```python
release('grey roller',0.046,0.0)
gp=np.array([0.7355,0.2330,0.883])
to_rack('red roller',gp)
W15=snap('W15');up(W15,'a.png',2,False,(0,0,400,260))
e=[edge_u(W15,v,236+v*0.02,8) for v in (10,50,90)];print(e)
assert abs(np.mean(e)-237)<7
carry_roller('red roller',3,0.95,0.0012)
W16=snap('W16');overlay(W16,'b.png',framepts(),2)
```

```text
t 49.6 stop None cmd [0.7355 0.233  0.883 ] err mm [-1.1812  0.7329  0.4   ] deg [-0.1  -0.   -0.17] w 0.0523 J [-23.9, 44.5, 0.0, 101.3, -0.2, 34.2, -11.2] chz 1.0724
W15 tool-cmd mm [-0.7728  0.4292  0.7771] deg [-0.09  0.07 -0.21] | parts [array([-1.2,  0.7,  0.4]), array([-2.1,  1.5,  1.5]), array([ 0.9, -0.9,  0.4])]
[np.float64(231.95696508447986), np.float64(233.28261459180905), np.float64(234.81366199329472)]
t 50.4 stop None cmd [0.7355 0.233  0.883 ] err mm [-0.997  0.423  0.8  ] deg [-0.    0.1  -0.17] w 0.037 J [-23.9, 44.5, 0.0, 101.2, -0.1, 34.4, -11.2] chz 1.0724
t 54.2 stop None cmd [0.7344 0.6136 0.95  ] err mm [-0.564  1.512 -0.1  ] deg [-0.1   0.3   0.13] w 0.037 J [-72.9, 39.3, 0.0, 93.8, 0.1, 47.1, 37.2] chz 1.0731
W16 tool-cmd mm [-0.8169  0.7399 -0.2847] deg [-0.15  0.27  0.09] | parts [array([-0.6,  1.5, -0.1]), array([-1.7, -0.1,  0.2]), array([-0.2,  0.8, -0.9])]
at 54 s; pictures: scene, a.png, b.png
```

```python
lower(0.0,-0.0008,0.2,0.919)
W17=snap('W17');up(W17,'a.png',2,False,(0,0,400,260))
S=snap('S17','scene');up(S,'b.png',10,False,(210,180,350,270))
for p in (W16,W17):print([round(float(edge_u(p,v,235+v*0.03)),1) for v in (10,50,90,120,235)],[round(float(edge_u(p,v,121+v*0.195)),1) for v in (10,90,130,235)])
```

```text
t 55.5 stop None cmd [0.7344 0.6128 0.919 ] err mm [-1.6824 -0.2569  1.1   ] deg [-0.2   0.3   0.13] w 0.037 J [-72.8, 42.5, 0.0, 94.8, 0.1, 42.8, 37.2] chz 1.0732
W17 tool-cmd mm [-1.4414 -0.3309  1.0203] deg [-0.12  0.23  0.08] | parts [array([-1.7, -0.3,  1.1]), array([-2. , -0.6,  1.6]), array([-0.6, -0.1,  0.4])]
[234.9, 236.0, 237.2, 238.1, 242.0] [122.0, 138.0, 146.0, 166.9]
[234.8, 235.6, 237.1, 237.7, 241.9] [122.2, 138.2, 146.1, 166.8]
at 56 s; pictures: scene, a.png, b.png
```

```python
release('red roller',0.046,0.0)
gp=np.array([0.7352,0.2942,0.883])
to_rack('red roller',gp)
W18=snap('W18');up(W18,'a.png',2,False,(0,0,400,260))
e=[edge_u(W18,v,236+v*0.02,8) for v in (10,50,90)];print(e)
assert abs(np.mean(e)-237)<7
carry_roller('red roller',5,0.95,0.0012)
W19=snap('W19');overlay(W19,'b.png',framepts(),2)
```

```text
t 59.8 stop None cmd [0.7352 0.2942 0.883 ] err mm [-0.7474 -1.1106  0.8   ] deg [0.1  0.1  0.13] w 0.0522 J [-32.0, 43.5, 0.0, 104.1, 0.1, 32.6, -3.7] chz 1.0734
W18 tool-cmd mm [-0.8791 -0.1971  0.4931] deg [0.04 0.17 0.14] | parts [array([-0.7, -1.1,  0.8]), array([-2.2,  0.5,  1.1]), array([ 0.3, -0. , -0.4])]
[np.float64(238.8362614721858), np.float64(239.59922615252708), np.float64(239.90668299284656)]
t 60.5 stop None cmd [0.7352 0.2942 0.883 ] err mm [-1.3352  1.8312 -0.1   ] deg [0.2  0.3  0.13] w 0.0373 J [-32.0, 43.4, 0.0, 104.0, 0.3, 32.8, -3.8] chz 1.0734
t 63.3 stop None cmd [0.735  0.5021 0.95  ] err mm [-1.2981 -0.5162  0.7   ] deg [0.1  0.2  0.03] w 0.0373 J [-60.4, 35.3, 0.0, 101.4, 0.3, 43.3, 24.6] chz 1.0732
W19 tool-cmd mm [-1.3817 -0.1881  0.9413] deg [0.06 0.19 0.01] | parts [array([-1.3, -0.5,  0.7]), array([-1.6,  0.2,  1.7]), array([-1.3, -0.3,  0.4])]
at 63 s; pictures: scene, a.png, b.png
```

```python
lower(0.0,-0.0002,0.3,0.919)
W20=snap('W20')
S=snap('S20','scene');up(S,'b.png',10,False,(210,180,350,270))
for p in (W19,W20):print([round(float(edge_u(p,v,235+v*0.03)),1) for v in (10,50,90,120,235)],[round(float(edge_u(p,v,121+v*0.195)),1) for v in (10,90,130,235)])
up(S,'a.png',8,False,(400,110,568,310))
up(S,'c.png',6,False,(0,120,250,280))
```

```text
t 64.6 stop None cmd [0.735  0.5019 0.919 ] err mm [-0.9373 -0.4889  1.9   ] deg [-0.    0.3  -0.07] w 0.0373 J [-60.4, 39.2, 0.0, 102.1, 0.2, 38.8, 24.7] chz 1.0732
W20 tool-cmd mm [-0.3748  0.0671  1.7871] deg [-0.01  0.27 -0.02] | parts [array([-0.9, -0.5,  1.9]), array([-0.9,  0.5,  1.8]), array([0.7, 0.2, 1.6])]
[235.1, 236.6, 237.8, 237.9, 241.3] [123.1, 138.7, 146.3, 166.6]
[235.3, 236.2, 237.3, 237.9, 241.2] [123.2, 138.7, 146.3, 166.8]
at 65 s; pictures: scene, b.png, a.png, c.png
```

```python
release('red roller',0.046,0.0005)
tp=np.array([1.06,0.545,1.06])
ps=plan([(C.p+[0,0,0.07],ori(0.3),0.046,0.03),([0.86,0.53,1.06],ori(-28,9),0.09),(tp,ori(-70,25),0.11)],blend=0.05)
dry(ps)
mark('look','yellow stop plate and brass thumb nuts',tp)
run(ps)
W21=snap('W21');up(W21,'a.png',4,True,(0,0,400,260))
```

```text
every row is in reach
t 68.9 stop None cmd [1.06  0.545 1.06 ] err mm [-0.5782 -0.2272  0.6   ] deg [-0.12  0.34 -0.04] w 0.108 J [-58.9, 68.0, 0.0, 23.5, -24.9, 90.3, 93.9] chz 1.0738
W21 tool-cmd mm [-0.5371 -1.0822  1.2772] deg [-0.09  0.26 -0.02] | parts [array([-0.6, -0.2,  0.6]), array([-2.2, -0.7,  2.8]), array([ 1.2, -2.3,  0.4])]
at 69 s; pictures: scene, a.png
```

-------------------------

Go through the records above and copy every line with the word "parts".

W15 tool-cmd mm [-0.7728  0.4292  0.7771] deg [-0.09  0.07 -0.21] | parts [array([-1.2,  0.7,  0.4]), array([-2.1,  1.5,  1.5]), array([ 0.9, -0.9,  0.4])]
W16 tool-cmd mm [-0.8169  0.7399 -0.2847] deg [-0.15  0.27  0.09] | parts [array([-0.6,  1.5, -0.1]), array([-1.7, -0.1,  0.2]), array([-0.2,  0.8, -0.9])]
W17 tool-cmd mm [-1.4414 -0.3309  1.0203] deg [-0.12  0.23  0.08] | parts [array([-1.7, -0.3,  1.1]), array([-2. , -0.6,  1.6]), array([-0.6, -0.1,  0.4])]
W18 tool-cmd mm [-0.8791 -0.1971  0.4931] deg [0.04 0.17 0.14] | parts [array([-0.7, -1.1,  0.8]), array([-2.2,  0.5,  1.1]), array([ 0.3, -0. , -0.4])]
W19 tool-cmd mm [-1.3817 -0.1881  0.9413] deg [0.06 0.19 0.01] | parts [array([-1.3, -0.5,  0.7]), array([-1.6,  0.2,  1.7]), array([-1.3, -0.3,  0.4])]
W20 tool-cmd mm [-0.3748  0.0671  1.7871] deg [-0.01  0.27 -0.02] | parts [array([-0.9, -0.5,  1.9]), array([-0.9,  0.5,  1.8]), array([0.7, 0.2, 1.6])]
W21 tool-cmd mm [-0.5371 -1.0822  1.2772] deg [-0.09  0.26 -0.02] | parts [array([-0.6, -0.2,  0.6]), array([-2.2, -0.7,  2.8]), array([ 1.2, -2.3,  0.4])]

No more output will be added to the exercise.